Publication year - 2021
Publication title -
the prostate
Language(s) - English
Resource type - Journals
SCImago Journal Rank - 1.295
H-Index - 123
eISSN - 1097-0045
pISSN - 0270-4137
DOI - 10.1002/pros.24135
Subject(s) - oncology , medicine , hazard ratio , pten , univariate analysis , prostate cancer , proportional hazards model , confidence interval , multivariate analysis , cancer , biology , genetics , apoptosis , pi3k/akt/mtor pathway
Abstract Background Clinical outcomes may differ among patients presenting with primary (de novo) metastatic hormone‐sensitive prostate cancer (mHSPC) versus secondary (metachronous) mHSPC occurring after local therapy.
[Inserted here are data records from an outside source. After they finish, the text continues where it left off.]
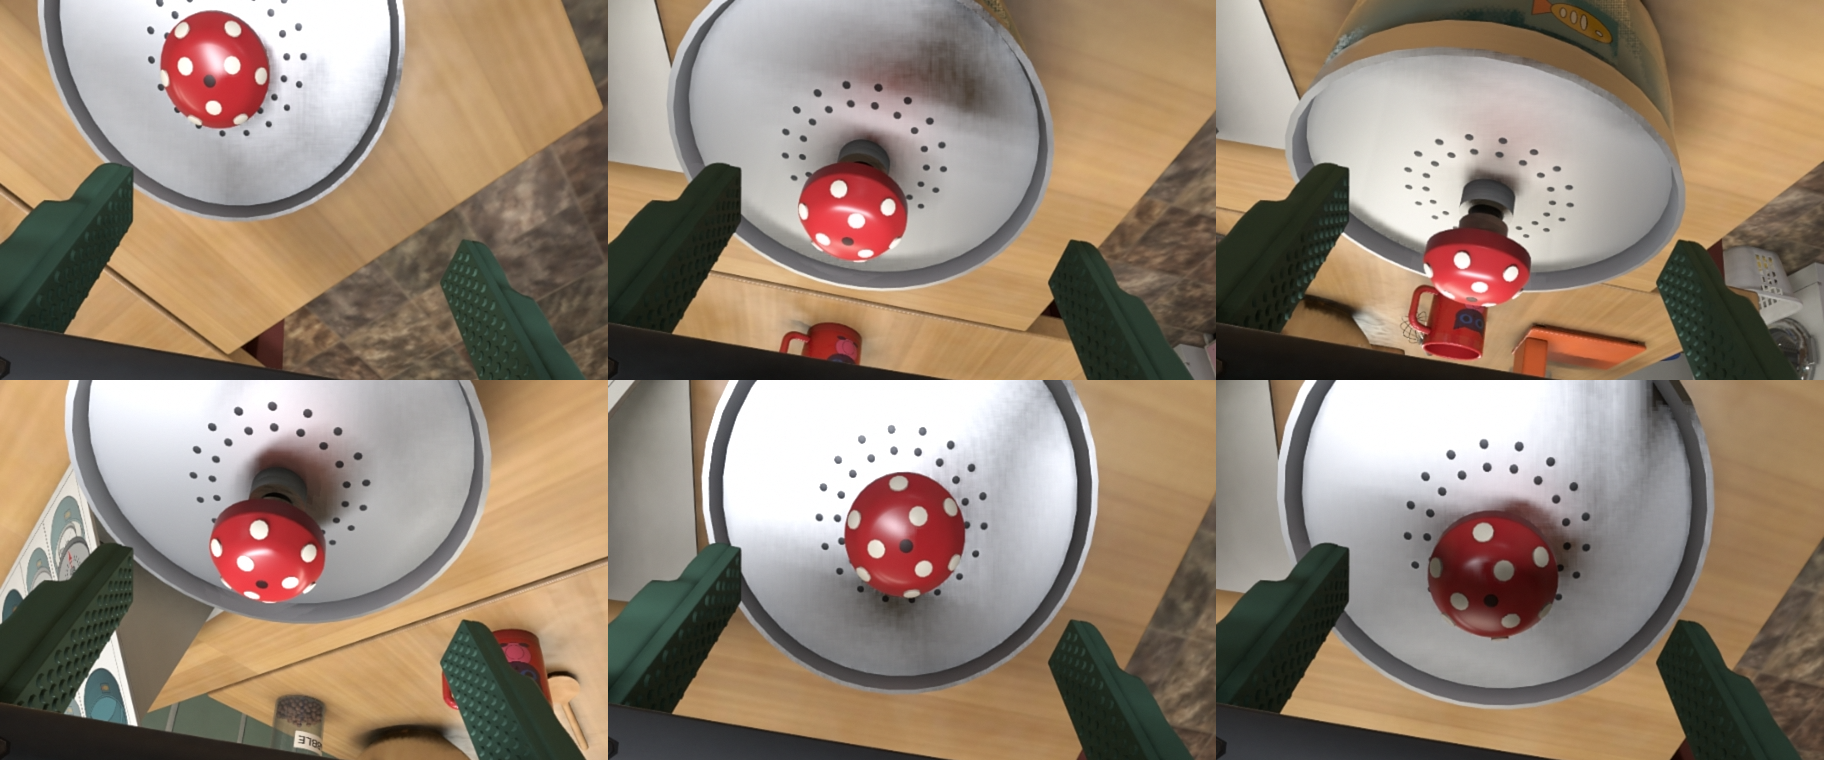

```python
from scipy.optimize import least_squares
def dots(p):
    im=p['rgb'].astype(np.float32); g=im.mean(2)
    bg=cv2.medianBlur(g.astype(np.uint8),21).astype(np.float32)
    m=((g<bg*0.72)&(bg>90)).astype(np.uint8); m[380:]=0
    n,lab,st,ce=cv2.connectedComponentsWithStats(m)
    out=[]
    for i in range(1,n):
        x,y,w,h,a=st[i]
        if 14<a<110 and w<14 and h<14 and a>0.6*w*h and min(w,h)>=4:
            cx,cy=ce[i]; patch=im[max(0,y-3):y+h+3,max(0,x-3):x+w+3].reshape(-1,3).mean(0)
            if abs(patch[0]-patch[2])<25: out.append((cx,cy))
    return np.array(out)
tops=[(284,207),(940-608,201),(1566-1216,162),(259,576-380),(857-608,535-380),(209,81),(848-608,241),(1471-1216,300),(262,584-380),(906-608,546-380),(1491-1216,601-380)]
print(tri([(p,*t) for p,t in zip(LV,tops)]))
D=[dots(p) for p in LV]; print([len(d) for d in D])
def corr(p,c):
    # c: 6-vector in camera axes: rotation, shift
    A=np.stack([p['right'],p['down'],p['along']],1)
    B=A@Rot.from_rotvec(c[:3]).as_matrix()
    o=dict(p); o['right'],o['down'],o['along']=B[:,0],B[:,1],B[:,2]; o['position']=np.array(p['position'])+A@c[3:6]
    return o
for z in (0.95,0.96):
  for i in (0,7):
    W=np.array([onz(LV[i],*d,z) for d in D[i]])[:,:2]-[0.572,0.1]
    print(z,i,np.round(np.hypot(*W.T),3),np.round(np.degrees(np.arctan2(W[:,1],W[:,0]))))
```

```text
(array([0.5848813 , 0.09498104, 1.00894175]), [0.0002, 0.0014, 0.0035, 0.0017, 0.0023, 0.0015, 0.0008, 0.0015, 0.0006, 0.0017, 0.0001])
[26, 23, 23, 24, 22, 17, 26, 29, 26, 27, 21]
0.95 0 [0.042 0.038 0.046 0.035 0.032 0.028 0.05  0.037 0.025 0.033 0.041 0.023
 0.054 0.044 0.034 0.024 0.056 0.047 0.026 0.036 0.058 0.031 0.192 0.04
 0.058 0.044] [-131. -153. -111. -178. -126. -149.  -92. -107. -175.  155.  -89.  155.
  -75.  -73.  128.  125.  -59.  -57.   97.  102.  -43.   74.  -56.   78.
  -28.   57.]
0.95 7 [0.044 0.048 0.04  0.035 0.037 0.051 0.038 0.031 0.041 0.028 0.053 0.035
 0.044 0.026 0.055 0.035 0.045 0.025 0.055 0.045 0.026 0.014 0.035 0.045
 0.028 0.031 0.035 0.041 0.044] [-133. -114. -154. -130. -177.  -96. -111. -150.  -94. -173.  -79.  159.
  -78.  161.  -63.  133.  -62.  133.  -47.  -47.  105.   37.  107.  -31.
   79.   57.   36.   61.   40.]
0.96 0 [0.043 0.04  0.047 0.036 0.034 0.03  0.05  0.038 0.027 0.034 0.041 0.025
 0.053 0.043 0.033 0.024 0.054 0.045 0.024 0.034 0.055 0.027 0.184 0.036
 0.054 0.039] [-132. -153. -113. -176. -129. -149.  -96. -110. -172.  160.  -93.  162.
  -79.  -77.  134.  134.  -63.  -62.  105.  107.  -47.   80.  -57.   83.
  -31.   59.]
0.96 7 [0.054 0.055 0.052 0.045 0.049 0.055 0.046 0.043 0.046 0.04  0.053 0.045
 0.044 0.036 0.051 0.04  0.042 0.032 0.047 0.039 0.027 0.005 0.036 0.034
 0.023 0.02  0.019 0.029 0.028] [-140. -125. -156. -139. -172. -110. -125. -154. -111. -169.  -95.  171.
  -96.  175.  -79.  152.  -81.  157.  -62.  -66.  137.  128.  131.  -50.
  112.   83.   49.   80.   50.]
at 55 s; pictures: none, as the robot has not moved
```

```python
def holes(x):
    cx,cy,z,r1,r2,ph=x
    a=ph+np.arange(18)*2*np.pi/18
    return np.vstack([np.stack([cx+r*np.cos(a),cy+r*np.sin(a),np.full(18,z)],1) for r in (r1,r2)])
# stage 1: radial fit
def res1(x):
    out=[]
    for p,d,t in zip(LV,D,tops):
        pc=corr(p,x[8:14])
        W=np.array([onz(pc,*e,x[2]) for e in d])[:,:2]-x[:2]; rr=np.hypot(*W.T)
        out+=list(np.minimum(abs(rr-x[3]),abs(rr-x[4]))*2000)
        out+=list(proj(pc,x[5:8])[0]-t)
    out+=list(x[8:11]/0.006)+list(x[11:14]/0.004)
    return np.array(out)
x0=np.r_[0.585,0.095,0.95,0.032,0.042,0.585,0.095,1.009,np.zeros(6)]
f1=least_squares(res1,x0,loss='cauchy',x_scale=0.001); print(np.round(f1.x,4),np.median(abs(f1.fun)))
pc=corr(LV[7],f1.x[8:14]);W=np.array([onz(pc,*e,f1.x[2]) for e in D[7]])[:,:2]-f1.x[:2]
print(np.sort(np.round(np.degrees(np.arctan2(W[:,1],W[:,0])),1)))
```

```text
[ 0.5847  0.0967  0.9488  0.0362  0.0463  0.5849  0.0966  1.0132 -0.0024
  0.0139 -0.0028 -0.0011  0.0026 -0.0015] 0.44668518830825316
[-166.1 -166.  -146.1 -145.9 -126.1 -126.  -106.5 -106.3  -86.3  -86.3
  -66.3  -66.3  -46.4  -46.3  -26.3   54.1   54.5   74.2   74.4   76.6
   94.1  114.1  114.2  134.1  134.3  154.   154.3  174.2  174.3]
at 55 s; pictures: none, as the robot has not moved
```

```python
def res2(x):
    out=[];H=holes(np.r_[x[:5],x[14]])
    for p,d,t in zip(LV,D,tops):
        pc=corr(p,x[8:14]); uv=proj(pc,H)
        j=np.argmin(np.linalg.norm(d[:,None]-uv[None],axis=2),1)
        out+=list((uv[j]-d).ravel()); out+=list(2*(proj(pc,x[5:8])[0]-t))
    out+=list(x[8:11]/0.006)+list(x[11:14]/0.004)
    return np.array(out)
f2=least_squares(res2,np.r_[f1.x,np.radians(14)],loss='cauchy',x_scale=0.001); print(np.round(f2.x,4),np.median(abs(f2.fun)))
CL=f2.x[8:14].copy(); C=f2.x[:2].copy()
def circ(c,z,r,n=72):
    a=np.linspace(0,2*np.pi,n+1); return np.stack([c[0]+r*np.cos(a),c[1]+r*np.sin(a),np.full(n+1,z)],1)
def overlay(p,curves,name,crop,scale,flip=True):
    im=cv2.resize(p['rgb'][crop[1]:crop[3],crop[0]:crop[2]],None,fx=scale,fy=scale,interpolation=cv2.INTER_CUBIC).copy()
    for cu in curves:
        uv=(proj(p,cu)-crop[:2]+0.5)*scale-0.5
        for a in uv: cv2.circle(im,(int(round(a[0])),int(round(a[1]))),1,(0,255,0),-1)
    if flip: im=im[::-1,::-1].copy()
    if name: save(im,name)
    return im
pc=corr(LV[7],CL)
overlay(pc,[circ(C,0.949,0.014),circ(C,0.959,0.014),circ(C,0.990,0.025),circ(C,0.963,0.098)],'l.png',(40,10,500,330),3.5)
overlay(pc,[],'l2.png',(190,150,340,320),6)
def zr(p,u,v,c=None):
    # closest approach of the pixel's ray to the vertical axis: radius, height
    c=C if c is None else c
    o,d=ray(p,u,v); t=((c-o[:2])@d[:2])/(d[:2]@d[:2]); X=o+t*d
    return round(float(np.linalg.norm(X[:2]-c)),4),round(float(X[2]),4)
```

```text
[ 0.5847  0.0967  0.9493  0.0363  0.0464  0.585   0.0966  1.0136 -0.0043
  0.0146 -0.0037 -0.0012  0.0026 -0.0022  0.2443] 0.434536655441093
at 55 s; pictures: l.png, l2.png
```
It is unknown what molecular features distinguish these potentially distinct presentations. Methods A single‐center retrospective study of mHSPC patients classified as primary mHSPC ( n = 121) or secondary mHSPC ( n = 106). A targeted set of genes was analyzed: BRCA2 , PTEN , RB1 , TP53 , SPOP , CDK12 , any two out of PTEN/RB1/TP53 alterations, and homologous recombination deficiency mutations. TP53 mutations were categorized as loss‐of‐function (LOF) versus dominant‐negative (DN). The impacts of genetic features on progression‐free survival (PFS) and overall survival (OS) were assessed using univariate and multivariate Cox proportional hazards regression. Results Median PFS was 15 and 30 months for men with primary and secondary mHSPC, respectively (hazard ratio: 0.57, 95% confidence interval: 0.41–0.78; p < .01). OS did not show a significant difference between groups. There were more men with Gleason 8–10 disease in the primary versus secondary mHSPC groups (83% vs. 68%; p < .01). In univariate and multivariate analyses, TP5 3 DN mutations showed a statistically significant association with OS for the entire mHSPC population. Conversely, SPOP mutations were associated with improved OS. Additionally, TP53 mutations (DN and LOF) were associated with worse OS for secondary mHSPC. A combination of PTEN/RB1/TP53 mutations was associated with worse OS and PFS for secondary mHSPC, while no genomic alteration affected outcomes for primary mHSPC. Conclusions TP53 DN mutations, but not all TP53 alterations, were the strongest predictor of negative outcomes in men with mHSPC, while SPOP mutations were associated with improved outcomes. In subgroup analyses, specific alterations were prognostic of outcomes in secondary, but not primary, mHSPC.